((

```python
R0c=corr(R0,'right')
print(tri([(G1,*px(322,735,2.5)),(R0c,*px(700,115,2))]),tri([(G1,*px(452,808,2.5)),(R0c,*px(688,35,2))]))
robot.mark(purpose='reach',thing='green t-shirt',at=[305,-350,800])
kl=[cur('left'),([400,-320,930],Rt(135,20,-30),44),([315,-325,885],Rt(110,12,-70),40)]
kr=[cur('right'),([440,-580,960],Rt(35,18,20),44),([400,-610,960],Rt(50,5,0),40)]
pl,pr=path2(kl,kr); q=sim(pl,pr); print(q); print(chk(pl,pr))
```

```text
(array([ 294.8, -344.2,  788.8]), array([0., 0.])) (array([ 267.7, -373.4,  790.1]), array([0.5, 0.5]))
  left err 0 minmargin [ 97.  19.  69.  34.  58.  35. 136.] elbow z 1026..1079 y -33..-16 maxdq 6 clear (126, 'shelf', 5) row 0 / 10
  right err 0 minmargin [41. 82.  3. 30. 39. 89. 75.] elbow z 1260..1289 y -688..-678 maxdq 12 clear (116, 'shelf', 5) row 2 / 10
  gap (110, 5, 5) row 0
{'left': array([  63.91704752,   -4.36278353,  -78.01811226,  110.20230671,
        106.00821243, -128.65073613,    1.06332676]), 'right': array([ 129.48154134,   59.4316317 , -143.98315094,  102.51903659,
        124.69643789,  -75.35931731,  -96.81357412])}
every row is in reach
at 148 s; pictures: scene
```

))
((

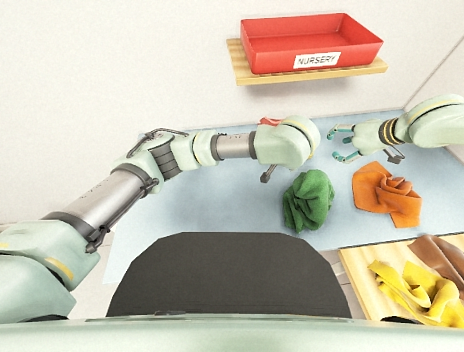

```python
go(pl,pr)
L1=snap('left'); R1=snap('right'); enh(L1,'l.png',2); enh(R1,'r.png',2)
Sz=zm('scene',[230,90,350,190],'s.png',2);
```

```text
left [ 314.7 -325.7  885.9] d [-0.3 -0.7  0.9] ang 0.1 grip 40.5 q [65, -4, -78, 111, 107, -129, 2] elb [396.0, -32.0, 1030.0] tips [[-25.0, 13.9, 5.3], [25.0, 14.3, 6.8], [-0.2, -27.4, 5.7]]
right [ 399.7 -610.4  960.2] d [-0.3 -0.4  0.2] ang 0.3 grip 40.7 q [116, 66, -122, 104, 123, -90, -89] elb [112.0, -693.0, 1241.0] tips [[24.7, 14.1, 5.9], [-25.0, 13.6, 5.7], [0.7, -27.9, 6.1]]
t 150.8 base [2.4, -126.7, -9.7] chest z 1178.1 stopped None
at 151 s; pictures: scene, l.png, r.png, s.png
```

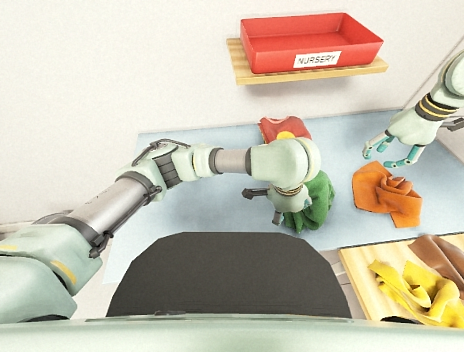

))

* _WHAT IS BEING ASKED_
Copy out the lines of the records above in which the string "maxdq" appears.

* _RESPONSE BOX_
  left err 0 minmargin [ 97.  19.  69.  34.  58.  35. 136.] elbow z 1026..1079 y -33..-16 maxdq 6 clear (126, 'shelf', 5) row 0 / 10
  right err 0 minmargin [41. 82.  3. 30. 39. 89. 75.] elbow z 1260..1289 y -688..-678 maxdq 12 clear (116, 'shelf', 5) row 2 / 10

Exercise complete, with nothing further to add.